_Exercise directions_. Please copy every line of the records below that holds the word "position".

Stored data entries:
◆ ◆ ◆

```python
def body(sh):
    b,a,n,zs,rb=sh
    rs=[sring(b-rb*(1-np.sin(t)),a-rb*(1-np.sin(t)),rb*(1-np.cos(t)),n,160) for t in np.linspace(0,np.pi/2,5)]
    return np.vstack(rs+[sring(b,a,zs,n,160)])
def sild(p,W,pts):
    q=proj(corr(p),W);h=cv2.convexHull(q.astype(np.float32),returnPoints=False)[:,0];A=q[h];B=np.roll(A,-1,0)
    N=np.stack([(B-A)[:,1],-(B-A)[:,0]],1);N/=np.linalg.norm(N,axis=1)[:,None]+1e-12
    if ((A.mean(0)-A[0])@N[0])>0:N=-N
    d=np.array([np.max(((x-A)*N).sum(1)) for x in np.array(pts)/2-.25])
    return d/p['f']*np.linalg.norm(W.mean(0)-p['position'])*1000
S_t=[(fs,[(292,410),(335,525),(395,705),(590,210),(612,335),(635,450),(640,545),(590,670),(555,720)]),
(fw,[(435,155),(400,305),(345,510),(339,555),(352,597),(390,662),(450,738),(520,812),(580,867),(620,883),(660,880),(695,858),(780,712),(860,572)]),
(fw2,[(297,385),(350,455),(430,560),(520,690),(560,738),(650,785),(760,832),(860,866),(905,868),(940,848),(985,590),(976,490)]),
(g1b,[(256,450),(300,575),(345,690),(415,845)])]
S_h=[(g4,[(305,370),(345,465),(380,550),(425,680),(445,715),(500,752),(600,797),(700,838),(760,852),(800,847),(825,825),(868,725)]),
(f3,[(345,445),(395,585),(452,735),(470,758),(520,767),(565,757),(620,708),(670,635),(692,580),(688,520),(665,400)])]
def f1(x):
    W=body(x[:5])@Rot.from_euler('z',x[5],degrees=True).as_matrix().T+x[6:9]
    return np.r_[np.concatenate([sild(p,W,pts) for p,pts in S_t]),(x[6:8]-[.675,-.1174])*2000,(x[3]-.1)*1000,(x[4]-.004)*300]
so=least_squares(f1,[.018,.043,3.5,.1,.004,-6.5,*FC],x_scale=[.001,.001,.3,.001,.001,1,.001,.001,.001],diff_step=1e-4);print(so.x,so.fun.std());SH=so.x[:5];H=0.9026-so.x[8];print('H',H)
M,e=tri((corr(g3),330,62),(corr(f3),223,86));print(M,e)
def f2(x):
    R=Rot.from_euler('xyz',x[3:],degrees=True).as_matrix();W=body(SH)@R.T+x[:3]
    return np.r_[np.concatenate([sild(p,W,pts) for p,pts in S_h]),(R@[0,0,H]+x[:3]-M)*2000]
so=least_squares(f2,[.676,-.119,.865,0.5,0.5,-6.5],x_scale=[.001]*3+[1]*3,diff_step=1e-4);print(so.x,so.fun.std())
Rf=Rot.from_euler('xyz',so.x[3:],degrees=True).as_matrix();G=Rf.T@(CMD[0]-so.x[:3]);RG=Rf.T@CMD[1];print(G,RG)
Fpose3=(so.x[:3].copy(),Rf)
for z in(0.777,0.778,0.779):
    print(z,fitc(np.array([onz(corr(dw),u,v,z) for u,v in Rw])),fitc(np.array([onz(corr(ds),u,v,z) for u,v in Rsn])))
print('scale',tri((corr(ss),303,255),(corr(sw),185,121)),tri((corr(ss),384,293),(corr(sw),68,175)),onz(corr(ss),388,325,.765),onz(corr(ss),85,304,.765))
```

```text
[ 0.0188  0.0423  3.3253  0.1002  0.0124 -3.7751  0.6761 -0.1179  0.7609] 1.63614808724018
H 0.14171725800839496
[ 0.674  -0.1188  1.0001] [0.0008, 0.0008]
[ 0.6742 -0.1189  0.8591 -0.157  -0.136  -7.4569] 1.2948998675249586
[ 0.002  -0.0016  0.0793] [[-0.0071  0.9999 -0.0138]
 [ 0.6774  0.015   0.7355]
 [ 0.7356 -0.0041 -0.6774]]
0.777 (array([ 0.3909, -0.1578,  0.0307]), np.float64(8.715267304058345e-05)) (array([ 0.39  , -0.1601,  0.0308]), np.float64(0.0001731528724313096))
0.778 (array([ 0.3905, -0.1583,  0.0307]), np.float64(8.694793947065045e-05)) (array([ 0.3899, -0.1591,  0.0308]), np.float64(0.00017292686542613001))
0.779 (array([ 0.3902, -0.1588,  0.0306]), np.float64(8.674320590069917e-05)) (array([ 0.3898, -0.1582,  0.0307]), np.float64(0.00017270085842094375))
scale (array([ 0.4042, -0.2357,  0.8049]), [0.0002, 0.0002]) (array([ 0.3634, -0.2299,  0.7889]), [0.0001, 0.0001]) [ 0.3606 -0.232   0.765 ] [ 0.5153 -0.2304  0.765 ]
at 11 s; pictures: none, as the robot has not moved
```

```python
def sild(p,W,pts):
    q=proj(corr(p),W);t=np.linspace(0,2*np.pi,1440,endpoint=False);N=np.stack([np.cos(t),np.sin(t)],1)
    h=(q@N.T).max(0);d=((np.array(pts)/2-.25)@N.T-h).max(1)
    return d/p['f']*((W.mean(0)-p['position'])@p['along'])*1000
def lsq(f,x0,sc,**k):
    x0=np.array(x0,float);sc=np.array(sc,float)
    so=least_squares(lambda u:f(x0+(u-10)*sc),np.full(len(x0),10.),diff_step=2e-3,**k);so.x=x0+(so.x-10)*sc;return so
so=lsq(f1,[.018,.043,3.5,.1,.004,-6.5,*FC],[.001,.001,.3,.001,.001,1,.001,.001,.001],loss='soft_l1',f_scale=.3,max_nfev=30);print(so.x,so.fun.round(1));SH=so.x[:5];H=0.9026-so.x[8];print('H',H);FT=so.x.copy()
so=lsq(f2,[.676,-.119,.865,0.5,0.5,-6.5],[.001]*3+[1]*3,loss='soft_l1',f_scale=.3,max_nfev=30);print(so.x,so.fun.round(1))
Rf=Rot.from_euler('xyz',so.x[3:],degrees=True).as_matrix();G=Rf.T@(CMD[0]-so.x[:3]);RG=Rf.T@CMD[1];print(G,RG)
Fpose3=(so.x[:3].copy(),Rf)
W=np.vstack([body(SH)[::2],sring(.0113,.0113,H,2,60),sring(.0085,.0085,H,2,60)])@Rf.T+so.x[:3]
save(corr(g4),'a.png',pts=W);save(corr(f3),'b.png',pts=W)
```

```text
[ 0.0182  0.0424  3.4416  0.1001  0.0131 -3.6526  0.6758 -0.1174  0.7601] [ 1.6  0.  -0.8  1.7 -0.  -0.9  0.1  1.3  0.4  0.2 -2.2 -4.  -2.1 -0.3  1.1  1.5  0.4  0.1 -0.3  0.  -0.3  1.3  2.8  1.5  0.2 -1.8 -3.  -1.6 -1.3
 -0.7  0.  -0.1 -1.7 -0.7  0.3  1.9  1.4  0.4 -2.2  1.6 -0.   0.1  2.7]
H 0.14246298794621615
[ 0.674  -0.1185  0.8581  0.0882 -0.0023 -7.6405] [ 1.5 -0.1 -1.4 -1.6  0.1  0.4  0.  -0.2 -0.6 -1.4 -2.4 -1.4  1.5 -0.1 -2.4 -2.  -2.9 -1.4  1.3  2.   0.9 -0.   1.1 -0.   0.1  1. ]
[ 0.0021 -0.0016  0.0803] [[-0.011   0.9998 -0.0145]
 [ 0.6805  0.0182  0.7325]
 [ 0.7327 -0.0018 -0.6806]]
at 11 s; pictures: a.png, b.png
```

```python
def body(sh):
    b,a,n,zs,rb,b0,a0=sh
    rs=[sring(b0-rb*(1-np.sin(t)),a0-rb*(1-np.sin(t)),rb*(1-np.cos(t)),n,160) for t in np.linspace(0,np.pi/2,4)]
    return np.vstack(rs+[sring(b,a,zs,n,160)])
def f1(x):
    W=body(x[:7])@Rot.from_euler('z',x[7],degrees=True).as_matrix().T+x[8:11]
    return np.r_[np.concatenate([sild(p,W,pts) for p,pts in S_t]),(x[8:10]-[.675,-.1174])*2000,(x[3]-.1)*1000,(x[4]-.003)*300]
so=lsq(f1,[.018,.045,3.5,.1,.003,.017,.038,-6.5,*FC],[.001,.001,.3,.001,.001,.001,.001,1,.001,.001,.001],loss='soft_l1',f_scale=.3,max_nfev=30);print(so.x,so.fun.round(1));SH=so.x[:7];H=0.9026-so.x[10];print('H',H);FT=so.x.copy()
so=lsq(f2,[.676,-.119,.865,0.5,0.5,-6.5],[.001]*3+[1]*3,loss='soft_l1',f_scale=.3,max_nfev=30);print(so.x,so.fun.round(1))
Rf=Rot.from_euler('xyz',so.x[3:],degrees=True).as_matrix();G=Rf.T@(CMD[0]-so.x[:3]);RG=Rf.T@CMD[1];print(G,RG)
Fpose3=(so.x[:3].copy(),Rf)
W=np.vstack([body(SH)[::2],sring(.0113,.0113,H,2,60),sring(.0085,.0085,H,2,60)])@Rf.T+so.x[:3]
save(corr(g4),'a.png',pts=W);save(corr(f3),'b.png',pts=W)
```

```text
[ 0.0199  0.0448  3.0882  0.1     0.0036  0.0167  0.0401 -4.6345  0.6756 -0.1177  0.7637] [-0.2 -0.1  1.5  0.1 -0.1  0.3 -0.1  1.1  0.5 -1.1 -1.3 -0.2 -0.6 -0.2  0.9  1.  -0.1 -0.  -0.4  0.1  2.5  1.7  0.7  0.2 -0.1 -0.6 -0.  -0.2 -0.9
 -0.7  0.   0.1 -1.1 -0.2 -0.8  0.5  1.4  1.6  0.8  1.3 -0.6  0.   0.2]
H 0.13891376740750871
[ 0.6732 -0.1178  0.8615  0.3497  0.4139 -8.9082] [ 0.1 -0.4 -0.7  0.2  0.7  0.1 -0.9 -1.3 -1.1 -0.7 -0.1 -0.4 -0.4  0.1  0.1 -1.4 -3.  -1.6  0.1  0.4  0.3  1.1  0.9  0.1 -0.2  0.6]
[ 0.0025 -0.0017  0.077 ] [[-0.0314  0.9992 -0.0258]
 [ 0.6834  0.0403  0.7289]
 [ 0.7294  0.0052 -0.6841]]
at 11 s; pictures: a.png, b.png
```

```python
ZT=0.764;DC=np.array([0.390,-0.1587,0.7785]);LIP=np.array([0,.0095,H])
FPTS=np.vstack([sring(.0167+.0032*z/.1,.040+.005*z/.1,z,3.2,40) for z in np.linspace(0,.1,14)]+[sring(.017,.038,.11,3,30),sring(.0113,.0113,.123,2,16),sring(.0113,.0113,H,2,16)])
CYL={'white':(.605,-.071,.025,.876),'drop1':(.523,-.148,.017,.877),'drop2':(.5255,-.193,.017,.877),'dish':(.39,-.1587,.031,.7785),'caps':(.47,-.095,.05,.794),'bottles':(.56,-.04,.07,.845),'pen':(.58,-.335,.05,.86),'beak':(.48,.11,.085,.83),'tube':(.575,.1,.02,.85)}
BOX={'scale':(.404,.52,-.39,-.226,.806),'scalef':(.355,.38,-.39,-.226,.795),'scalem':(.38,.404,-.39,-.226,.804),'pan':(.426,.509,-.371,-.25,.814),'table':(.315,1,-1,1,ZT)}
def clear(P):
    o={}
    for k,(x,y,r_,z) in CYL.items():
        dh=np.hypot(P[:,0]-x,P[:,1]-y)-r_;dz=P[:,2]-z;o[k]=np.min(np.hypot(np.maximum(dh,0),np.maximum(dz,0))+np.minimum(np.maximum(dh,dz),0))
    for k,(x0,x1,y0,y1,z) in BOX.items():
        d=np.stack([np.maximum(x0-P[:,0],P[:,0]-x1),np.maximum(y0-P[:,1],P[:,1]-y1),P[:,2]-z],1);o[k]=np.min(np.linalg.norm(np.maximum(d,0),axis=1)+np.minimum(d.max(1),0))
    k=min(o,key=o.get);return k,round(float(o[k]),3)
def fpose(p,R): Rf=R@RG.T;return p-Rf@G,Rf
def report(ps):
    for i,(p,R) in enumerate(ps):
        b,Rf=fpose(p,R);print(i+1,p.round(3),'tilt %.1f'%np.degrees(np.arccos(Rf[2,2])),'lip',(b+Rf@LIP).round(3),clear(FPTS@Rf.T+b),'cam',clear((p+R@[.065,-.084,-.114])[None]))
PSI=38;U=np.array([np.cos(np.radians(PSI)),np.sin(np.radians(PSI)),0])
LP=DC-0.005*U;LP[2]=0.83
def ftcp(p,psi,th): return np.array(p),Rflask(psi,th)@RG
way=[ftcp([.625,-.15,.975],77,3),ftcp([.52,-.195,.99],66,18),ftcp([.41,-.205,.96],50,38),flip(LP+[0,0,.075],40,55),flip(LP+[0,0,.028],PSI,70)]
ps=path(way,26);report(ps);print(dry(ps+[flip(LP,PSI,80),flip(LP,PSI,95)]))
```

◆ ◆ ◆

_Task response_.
    return d/p['f']*np.linalg.norm(W.mean(0)-p['position'])*1000
    return d/p['f']*((W.mean(0)-p['position'])@p['along'])*1000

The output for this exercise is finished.